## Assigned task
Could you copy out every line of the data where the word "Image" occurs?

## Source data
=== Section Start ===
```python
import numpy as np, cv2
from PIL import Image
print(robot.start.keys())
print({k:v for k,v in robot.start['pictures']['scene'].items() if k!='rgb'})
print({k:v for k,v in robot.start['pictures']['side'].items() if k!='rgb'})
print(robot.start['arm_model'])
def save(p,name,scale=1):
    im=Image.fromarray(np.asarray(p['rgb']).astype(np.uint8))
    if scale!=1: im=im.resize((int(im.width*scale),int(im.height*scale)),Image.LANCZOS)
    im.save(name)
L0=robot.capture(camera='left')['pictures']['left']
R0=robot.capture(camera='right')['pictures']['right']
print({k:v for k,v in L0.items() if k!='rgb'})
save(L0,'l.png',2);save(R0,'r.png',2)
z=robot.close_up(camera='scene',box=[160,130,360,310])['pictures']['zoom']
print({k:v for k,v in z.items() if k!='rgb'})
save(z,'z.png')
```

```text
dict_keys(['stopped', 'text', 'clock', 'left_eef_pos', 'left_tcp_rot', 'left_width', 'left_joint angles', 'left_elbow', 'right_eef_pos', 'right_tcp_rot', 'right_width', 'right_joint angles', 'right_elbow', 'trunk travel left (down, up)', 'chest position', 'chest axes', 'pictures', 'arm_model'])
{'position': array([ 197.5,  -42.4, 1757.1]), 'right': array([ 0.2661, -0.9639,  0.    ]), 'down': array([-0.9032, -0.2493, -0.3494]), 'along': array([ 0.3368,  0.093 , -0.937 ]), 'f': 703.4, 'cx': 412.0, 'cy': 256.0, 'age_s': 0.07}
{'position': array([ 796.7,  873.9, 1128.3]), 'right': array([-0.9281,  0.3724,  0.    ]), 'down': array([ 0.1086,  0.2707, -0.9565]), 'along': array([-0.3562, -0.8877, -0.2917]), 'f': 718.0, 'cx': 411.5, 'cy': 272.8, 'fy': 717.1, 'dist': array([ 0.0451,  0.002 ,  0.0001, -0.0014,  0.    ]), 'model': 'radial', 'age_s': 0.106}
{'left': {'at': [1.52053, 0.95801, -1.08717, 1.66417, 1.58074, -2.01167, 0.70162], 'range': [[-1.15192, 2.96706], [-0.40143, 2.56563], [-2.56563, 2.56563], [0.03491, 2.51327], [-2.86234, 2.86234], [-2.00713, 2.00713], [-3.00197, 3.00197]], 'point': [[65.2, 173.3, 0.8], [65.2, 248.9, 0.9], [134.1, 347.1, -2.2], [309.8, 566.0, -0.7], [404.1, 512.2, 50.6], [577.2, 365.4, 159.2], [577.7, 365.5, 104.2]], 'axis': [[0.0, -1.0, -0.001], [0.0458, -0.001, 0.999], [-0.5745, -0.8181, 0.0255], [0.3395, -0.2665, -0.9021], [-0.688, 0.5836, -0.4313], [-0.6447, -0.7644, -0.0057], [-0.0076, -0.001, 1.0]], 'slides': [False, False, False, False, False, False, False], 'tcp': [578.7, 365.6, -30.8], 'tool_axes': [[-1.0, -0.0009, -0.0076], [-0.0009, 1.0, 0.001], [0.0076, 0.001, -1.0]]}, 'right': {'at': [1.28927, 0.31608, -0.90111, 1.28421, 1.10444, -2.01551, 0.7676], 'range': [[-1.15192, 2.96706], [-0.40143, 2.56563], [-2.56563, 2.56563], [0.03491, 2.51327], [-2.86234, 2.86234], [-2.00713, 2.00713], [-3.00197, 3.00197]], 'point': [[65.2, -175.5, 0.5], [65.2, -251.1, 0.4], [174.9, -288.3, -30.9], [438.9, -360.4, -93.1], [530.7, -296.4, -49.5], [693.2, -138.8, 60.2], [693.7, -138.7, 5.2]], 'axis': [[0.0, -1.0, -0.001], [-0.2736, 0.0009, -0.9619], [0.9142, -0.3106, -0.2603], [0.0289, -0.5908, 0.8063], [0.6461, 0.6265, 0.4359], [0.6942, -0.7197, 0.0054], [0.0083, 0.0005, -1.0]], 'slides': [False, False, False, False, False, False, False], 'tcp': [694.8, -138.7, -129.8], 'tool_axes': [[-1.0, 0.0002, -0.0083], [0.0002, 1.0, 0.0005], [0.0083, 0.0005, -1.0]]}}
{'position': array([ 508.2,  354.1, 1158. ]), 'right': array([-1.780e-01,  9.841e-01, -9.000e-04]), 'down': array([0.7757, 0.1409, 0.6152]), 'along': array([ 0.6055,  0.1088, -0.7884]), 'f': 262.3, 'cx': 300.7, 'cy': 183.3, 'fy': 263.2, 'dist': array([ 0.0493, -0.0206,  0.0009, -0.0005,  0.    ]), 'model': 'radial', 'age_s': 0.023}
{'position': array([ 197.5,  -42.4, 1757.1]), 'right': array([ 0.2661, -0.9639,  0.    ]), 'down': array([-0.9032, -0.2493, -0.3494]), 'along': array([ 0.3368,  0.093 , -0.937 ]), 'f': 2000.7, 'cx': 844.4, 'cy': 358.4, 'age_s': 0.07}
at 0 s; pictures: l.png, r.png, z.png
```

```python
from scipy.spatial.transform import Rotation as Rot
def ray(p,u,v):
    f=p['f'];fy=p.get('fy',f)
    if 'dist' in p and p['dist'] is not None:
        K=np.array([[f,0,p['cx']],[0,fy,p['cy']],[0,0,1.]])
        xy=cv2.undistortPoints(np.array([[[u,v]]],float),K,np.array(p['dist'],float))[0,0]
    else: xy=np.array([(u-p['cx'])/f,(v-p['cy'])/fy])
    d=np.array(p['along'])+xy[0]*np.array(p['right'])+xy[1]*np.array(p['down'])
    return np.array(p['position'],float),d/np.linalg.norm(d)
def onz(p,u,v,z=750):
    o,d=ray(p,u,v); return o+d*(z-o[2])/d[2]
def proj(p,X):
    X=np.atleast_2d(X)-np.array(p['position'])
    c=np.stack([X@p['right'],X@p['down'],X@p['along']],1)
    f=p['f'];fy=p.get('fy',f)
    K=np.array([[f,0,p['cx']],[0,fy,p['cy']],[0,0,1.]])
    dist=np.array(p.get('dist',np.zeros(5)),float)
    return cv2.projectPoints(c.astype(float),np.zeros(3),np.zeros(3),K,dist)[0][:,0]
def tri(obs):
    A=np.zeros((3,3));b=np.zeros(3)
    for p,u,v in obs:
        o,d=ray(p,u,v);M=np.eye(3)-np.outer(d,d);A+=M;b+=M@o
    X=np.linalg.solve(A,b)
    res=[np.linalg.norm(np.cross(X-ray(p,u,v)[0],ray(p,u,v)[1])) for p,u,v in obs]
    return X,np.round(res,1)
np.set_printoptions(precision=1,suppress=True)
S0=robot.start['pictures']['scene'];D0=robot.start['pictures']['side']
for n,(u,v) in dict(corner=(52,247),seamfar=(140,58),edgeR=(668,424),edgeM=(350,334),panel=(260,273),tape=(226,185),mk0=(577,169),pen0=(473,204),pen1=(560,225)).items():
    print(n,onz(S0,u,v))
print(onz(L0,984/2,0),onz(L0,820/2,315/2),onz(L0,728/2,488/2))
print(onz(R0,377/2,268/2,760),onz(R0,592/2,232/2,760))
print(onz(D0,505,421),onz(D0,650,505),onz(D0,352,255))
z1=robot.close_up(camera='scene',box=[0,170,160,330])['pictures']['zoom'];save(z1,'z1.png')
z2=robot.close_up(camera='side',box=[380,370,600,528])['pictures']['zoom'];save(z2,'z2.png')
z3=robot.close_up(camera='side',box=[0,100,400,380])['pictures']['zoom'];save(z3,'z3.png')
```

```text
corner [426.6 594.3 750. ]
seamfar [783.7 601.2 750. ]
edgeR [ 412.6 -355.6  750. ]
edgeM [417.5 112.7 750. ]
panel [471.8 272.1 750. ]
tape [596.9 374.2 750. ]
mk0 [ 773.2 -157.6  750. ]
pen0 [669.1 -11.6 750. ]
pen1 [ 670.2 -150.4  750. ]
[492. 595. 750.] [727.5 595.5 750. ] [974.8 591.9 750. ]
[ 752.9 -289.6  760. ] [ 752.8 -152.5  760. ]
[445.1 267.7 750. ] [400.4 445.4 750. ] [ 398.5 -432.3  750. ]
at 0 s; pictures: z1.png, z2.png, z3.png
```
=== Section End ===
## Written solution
from PIL import Image
    im=Image.fromarray(np.asarray(p['rgb']).astype(np.uint8))
    if scale!=1: im=im.resize((int(im.width*scale),int(im.height*scale)),Image.LANCZOS)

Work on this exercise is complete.